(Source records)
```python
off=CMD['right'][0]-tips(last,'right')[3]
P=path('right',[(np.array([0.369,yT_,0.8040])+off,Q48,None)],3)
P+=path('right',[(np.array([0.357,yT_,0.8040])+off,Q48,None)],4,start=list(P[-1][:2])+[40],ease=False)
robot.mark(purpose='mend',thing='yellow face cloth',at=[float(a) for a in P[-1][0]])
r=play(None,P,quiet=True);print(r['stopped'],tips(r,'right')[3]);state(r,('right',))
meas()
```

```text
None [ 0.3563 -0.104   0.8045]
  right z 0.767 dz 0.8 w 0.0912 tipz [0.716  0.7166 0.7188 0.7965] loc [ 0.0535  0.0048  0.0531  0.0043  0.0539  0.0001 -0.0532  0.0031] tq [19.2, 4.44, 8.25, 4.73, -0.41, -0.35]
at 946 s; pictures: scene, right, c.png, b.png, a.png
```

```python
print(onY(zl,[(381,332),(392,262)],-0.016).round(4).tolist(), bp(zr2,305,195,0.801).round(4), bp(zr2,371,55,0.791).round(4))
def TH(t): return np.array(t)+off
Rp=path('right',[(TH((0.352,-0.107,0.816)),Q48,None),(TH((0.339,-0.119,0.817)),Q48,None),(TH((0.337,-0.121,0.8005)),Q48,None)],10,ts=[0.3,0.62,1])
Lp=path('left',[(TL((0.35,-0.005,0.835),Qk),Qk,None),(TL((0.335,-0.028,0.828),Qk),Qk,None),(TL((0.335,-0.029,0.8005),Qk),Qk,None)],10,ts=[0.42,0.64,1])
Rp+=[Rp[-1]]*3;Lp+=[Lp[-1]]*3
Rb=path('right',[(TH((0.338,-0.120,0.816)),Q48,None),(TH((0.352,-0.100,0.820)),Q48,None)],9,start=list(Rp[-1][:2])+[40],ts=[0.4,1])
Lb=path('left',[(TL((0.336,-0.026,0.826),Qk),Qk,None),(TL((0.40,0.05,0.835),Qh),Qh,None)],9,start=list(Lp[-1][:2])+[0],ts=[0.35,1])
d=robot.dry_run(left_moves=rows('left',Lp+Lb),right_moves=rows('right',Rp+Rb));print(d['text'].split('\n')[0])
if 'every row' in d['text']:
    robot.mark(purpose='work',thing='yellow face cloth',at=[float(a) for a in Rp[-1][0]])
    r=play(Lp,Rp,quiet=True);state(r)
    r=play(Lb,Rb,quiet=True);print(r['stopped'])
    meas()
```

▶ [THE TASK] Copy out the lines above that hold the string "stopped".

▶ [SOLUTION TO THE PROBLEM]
r=play(None,P,quiet=True);print(r['stopped'],tips(r,'right')[3]);state(r,('right',))
    r=play(Lb,Rb,quiet=True);print(r['stopped'])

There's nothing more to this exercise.